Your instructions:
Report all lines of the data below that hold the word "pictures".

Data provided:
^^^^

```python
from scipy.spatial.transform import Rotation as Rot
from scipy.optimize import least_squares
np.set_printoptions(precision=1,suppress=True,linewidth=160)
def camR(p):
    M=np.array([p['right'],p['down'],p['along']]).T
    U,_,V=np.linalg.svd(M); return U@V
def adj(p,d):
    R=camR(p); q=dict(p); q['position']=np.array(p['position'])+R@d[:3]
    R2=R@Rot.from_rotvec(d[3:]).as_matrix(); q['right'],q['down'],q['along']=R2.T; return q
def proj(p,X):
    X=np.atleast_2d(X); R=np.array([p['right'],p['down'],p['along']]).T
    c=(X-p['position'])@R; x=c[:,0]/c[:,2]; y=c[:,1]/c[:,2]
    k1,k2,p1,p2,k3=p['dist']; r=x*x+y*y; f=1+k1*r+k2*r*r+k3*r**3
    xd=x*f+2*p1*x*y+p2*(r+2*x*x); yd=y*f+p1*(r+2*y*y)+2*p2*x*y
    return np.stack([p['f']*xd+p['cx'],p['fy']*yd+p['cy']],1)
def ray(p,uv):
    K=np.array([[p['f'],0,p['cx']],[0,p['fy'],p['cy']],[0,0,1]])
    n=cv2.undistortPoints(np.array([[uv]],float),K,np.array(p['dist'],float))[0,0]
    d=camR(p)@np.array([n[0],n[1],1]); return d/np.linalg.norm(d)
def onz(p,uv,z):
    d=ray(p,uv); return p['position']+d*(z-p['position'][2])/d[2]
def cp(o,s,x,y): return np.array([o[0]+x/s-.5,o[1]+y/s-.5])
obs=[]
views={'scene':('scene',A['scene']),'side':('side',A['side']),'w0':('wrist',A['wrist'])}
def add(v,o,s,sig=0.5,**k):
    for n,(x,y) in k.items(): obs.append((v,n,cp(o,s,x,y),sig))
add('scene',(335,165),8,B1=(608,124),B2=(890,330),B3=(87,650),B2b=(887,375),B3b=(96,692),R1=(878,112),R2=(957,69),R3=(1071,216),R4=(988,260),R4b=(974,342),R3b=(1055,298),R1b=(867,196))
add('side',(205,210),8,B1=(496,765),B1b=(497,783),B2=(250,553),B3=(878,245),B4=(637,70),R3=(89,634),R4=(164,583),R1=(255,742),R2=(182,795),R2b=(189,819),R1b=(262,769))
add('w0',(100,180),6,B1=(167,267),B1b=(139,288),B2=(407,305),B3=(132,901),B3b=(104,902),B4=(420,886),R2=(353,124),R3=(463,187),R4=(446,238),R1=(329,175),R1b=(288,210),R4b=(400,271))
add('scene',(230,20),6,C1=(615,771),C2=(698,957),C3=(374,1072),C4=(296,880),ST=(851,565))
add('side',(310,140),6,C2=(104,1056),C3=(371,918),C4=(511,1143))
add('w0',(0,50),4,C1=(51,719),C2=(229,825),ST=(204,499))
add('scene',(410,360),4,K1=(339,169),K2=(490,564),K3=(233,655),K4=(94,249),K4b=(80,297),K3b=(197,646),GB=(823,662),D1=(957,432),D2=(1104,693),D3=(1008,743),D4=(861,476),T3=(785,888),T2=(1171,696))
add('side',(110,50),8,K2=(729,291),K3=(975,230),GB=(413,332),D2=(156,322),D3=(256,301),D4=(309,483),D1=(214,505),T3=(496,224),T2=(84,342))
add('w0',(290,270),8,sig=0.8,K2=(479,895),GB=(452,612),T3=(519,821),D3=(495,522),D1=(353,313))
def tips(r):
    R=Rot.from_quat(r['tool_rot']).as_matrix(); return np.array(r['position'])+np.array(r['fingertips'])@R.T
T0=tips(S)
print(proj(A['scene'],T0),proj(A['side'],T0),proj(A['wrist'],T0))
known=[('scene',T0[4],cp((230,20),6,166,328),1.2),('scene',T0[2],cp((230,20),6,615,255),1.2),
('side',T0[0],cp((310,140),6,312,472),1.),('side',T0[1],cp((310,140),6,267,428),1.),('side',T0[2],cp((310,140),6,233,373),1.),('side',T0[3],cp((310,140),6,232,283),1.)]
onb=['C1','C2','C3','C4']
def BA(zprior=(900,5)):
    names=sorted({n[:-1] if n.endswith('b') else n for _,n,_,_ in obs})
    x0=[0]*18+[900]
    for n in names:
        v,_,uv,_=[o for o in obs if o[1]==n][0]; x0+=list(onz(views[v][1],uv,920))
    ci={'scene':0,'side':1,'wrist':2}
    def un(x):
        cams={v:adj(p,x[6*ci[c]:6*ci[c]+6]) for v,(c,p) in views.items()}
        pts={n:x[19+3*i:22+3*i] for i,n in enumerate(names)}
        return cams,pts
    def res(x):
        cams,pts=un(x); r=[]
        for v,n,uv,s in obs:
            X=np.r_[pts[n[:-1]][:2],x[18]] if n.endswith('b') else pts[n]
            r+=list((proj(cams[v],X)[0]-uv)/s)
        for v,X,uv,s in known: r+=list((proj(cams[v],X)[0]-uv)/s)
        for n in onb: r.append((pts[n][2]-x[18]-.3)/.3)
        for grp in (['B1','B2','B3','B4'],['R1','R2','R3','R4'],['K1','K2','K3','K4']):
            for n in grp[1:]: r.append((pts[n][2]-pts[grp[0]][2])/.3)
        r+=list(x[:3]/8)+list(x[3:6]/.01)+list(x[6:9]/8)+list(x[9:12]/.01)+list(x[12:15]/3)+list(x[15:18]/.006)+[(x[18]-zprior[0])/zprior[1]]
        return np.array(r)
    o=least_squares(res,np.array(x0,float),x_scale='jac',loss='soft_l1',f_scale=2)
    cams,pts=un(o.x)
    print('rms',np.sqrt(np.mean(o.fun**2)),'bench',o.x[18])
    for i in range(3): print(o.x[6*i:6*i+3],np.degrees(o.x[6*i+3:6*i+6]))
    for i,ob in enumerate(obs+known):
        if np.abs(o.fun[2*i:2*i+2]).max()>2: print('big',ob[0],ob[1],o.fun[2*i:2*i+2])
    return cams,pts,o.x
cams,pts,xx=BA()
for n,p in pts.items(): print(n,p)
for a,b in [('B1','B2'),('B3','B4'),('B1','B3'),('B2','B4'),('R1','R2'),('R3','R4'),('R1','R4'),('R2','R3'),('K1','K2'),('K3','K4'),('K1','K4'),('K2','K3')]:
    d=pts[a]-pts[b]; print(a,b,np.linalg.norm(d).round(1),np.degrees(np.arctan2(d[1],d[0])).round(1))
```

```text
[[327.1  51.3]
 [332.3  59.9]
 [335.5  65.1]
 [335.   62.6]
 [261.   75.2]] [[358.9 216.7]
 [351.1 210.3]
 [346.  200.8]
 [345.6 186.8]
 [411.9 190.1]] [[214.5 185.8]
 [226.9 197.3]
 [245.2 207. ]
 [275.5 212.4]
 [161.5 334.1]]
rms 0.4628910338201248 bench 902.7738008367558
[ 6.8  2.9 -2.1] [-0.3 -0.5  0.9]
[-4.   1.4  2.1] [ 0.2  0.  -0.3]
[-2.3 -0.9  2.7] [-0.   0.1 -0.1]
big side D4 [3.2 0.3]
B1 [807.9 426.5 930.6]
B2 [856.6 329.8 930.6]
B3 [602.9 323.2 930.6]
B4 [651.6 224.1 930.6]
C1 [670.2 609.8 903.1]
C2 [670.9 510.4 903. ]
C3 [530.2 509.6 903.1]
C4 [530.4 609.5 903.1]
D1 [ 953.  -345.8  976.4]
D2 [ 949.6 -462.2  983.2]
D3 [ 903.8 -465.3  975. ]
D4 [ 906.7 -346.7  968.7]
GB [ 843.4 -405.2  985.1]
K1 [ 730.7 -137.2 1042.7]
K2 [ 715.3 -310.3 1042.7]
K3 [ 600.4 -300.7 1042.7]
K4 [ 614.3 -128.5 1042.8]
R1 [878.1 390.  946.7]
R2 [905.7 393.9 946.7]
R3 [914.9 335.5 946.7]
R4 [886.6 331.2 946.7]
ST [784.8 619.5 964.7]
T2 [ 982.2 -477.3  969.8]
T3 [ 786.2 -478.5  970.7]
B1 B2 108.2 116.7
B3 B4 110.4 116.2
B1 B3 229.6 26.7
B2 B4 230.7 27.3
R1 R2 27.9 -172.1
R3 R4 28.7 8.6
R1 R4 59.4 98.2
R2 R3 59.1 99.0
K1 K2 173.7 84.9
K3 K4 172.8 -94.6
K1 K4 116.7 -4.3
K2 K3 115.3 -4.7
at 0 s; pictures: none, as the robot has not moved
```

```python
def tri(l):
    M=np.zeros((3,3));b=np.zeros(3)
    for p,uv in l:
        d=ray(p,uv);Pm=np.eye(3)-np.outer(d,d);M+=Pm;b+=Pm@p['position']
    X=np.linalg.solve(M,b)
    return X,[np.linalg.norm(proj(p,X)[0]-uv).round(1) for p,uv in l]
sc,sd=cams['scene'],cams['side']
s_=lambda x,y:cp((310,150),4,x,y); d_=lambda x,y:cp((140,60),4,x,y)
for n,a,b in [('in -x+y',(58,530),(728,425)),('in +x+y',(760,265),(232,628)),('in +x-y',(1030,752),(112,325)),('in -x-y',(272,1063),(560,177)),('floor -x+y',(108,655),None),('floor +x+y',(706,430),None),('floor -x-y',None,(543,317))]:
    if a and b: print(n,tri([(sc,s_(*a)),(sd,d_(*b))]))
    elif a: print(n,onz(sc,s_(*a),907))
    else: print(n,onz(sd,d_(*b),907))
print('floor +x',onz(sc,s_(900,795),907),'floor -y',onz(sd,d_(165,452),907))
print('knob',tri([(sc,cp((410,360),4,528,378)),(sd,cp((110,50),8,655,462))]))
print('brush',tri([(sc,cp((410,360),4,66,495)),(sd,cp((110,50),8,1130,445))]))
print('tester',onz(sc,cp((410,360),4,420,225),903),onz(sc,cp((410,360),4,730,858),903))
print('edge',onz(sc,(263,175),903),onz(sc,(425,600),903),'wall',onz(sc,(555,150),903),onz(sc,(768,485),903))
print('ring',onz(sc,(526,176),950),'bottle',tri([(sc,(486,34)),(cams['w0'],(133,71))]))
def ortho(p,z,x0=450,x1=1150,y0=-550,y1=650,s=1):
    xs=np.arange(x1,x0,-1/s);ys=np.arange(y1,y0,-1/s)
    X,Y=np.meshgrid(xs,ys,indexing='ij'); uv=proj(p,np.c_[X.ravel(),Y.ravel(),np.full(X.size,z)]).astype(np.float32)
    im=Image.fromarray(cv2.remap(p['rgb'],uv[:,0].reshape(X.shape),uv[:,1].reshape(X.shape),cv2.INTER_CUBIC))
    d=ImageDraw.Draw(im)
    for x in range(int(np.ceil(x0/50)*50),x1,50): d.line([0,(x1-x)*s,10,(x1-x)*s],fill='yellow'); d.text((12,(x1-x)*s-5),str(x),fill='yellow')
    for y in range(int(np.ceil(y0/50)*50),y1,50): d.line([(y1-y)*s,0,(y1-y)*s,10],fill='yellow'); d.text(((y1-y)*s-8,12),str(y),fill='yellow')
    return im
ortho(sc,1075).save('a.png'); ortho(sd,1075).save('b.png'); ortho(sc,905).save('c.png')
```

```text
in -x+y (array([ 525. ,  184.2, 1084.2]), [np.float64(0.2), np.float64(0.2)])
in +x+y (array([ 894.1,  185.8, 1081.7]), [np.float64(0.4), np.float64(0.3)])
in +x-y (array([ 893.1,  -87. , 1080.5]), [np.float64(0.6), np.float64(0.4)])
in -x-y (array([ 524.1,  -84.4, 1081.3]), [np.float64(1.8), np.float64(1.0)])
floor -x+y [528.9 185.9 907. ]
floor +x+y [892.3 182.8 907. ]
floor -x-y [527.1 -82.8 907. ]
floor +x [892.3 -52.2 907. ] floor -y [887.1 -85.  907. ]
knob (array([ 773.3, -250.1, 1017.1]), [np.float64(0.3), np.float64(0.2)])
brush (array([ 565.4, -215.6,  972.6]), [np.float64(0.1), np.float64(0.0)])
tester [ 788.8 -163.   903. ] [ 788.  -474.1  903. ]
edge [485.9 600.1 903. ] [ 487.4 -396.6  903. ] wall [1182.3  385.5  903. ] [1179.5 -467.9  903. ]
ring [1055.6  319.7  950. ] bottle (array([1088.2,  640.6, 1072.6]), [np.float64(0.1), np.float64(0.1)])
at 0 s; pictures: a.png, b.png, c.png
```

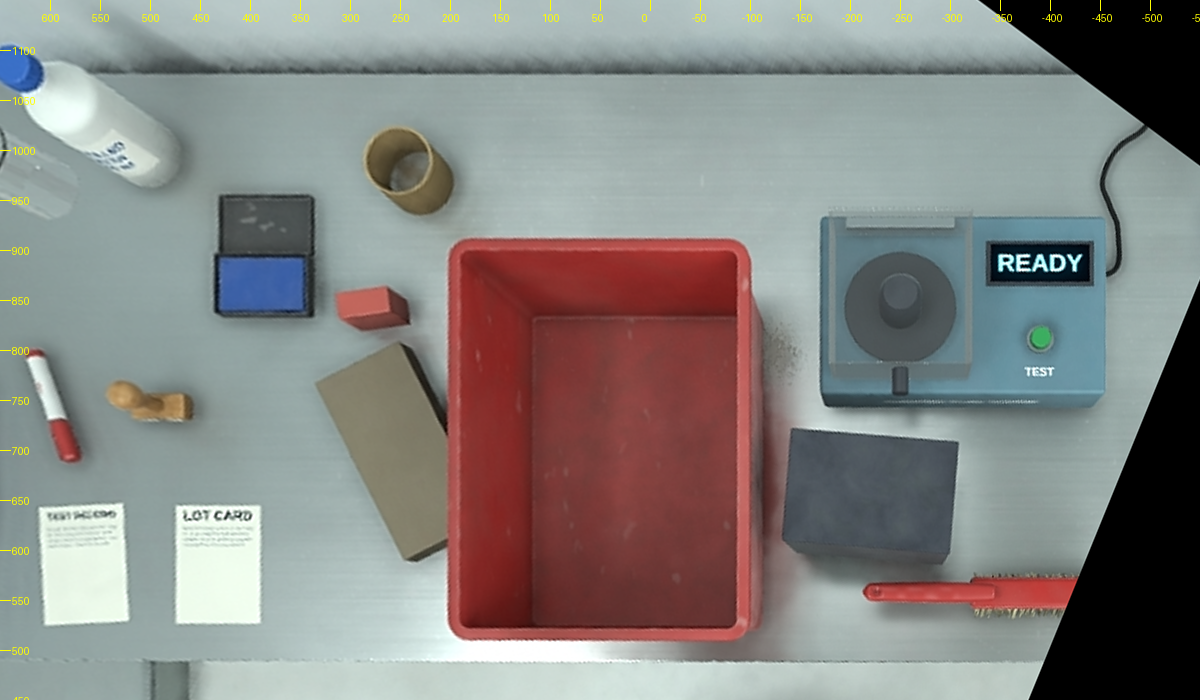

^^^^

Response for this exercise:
at 0 s; pictures: none, as the robot has not moved
at 0 s; pictures: a.png, b.png, c.png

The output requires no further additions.